We are almost finished with the autumn work schedule now; there are still some areas on both Commons to be flailed but we have achieved quite a lot over the past month. The old pond beside the Tarry Path on Rusthall Common has been de-silted and re-puddled and hopefully it should now be able to provide a reliable spawning pond for amphibians and a home for many more invertebrates. Like most of our ponds, it is still likely to dry out in mid Summer but that makes it a more attractive breeding site to our amphibians since there will be no fish in it to eat their spawn and tadpoles.

Over towards Common View we have installed the culverts to allow water to pass under the new path and reach the two ponds near Rusthall Rd. We have also created a couple of shallow new ponds within the woodland there. Also on Rusthall, we have finally ground the tree stumps and cleared the edge of Rusthall Rd where we pushed back the woodland edge earlier this year.

Over on Tunbridge Wells Common, we have pushed back the edges of Hungershall Park in the same way and have been able to repair the Common’s verges on Castle and Bishops Down roads where they had been so badly damaged by commuter parking.

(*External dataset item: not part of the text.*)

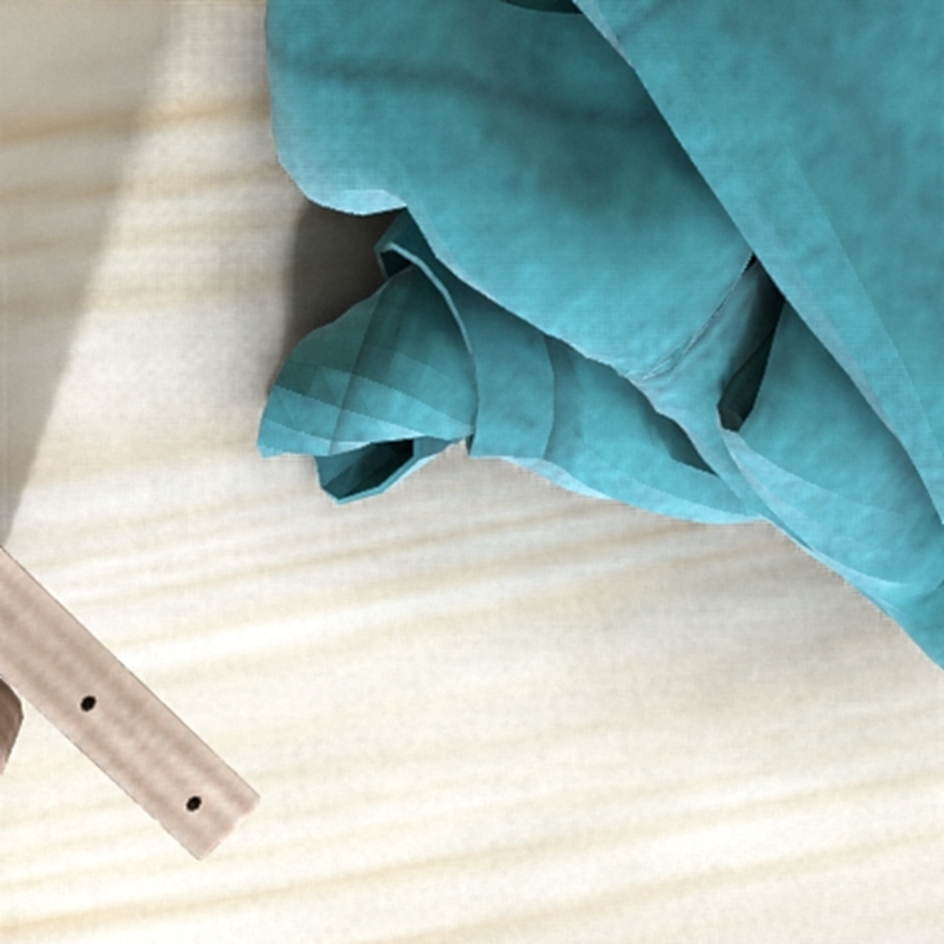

Both Wellington Rocks and Edgcumbe Rocks have been cleared of much of the bramble and scrub that was invading them and we have installed more posts around the Lower Cricket Ground as part of our attempts to prevent any further traveller incursions onto the Commons, such as we saw on the Bumps earlier this year.

Whilst we had the machine on site working on the ponds, we also used it to fill in the two sink holes that appeared last Winter and to bury the logs and stumps left below the Royal Victoria Grove after the clearance there, to create a new refuge for over-wintering reptiles and amphibians.

One of the other tasks we undertook this month was to straighten up the wooden posts around the car park on Fir Tree Rd. These posts are fairly substantial; six inch square and buried two foot into the ground and set in concrete, and interspersed amongst them are a number of railway sleepers set upright. In spite of this, most of them were leaning at a drunken angle where cars had reversed into them; people seem to use them as parking sensors. I imagine that it has caused a fair bit of damage to the cars as well. It was a time consuming and quite expensive task which is already beginning to seem pointless, as two weeks after finishing the work quite a number of posts are leaning at forty five degrees again!